Elle s’était presque mise à genoux, pleurant, suppliant, tendant ses pauvres mains tremblantes à quelque vision lamentable qu’elle apercevait dans l’ombre. Et, brusquement, elle se redressa, ses yeux s’agrandirent encore, sa gorge convulsée laissa échapper un cri terrible, comme si quelque spectacle, qu’elle seule voyait, l’eût emplie d’une terreur folle.

— Ô le gendarme ! dit-elle, étranglant, reculant, venant retomber sur le lit, où elle se roula avec de longs éclats de rire qui sonnaient furieusement.

Pascal suivait la crise d’un œil attentif. Les deux frères, très-effrayés, ne saisissant que des phrases décousues, s’étaient réfugiés dans un coin de la pièce. Quand Rougon entendit le mot de gendarme, il crut comprendre ; depuis le meurtre de son amant à la frontière, tante Dide nourrissait une haine profonde contre les gendarmes et les douaniers, qu’elle confondait dans une même pensée de vengeance.

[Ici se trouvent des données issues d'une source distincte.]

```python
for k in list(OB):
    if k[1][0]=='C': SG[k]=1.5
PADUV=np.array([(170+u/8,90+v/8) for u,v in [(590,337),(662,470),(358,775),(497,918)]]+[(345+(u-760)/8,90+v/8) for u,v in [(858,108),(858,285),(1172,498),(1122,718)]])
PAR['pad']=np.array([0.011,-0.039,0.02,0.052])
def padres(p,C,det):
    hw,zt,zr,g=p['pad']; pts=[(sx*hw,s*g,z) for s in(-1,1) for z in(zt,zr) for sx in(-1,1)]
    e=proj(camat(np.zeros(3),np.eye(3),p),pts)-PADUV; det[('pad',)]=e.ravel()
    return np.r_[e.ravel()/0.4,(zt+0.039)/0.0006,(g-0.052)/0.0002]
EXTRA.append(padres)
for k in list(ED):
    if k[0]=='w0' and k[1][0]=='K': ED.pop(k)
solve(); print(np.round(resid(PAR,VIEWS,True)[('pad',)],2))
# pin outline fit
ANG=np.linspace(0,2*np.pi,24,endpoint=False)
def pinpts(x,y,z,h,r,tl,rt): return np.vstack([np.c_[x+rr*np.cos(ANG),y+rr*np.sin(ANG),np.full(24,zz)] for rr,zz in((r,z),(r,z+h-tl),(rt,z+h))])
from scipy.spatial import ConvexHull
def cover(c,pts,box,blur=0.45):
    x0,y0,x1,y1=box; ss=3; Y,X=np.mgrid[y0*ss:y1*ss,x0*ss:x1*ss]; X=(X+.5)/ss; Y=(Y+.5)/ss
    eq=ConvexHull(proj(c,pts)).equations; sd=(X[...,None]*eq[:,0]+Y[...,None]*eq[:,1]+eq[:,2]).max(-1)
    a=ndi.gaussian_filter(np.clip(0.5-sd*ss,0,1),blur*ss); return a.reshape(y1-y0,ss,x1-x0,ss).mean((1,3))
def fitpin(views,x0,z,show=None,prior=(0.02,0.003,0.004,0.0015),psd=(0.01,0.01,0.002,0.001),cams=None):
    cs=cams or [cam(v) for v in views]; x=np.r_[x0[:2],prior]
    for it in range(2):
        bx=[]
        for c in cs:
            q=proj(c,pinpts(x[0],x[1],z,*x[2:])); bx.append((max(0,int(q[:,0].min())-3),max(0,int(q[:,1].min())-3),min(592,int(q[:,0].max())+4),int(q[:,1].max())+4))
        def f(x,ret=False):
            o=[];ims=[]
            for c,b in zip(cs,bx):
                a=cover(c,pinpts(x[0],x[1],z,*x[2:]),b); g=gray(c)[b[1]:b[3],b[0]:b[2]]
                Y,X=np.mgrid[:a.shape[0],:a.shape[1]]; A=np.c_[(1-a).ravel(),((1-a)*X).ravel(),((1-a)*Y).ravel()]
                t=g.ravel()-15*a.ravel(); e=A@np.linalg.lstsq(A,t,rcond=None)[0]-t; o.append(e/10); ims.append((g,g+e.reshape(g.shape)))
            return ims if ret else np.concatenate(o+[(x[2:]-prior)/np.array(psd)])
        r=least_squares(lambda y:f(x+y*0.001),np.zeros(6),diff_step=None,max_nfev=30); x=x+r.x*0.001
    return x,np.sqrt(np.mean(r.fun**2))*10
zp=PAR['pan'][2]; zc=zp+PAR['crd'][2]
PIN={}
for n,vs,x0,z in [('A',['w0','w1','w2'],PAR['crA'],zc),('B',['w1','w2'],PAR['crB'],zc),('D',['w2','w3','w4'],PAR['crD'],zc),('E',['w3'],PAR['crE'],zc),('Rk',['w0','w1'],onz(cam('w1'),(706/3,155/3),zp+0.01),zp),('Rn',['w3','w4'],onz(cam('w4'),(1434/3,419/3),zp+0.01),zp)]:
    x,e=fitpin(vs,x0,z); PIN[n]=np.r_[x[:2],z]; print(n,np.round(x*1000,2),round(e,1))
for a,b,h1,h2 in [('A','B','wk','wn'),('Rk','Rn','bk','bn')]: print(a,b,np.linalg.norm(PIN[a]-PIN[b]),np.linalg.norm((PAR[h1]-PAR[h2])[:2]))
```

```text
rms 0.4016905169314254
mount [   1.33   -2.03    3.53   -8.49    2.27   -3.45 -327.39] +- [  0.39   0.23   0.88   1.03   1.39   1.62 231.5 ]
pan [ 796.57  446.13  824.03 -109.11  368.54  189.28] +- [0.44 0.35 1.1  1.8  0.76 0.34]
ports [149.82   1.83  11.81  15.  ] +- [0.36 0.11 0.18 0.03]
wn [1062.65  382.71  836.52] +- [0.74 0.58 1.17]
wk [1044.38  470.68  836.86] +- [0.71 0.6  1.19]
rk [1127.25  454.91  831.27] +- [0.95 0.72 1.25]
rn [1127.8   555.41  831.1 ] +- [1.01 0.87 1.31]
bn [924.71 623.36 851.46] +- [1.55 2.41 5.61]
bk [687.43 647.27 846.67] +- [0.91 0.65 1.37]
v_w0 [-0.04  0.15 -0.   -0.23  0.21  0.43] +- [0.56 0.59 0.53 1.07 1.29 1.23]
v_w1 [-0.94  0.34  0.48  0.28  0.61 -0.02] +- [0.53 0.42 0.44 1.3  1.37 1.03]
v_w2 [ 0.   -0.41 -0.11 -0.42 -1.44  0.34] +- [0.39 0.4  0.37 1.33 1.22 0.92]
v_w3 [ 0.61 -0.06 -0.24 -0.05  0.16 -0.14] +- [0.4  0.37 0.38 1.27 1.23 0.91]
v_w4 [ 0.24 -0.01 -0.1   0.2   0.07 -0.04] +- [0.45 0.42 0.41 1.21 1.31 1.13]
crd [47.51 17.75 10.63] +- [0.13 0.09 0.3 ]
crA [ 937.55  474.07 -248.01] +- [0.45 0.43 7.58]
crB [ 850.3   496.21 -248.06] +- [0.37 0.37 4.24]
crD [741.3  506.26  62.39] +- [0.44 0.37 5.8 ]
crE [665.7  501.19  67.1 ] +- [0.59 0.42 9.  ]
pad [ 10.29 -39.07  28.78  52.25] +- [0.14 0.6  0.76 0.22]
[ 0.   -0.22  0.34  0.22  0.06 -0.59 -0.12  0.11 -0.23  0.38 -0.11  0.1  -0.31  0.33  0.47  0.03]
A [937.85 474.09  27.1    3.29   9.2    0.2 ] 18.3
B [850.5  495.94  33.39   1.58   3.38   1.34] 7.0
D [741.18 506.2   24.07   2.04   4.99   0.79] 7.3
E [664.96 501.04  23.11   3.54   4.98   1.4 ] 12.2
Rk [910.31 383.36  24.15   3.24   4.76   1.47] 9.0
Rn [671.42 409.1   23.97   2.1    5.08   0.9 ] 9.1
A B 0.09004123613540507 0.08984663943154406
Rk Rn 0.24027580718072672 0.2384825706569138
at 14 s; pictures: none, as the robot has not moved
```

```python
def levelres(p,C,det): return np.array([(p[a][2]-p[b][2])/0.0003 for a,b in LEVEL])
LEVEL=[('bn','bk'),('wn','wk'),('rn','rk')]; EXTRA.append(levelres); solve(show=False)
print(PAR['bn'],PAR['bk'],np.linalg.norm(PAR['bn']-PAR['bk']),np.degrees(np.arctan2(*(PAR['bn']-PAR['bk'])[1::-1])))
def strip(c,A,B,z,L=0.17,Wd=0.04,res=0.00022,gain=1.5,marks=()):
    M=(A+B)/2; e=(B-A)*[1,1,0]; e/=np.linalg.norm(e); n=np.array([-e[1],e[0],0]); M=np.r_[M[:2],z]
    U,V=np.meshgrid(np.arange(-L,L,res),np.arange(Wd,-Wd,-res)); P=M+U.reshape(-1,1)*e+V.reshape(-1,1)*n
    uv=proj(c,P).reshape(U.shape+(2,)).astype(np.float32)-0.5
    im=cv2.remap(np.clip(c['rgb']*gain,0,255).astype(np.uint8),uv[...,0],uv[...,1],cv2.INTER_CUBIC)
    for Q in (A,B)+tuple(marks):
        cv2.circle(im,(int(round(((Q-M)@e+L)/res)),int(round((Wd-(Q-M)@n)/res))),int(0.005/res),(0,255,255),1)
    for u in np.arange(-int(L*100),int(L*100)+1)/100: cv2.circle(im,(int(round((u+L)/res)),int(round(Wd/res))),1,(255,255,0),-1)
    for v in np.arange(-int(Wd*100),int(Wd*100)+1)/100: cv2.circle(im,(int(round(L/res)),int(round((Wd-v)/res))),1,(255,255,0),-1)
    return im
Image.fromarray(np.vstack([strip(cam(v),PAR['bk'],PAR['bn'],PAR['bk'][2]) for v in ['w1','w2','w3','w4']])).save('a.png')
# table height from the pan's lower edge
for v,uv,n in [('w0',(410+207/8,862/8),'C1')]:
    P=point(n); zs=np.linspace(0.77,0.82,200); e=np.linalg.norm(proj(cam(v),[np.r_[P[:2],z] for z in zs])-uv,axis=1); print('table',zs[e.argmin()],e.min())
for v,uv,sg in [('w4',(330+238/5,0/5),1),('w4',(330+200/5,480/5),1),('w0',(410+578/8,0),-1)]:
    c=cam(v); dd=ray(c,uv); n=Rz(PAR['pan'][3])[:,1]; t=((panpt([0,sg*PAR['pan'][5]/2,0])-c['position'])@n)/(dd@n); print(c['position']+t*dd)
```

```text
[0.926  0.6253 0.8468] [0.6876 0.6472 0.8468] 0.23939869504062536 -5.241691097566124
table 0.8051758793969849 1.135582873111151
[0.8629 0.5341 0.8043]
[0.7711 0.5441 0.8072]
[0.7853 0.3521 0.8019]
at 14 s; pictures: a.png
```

— Mais c’est l’histoire du braconnier qu’elle nous raconte là, murmura-t-il.

Pascal lui fit signe de se taire. La moribonde se relevait péniblement. Elle regarda autour d’elle, d’un air de stupeur. Elle resta un instant muette, cherchant à reconnaître les objets, comme si elle se fut trouvée dans un lieu inconnu. Puis, avec une inquiétude subite :

— Où est le fusil ? demanda-t-elle.

Le médecin lui mit la carabine entre les mains. Elle poussa un léger cri de joie, elle la regarda longuement, en disant à voix basse, d’une voix chantante de petite fille :

— C’est elle, oh ! je la reconnais… Elle est toute tachée de sang. Aujourd’hui, les taches sont fraîches… Ses mains rouges ont laissé sur la crosse des barres saignantes… Ah ! pauvre, pauvre tante Dide !

Sa tête malade tourna de nouveau. Elle devint pensive.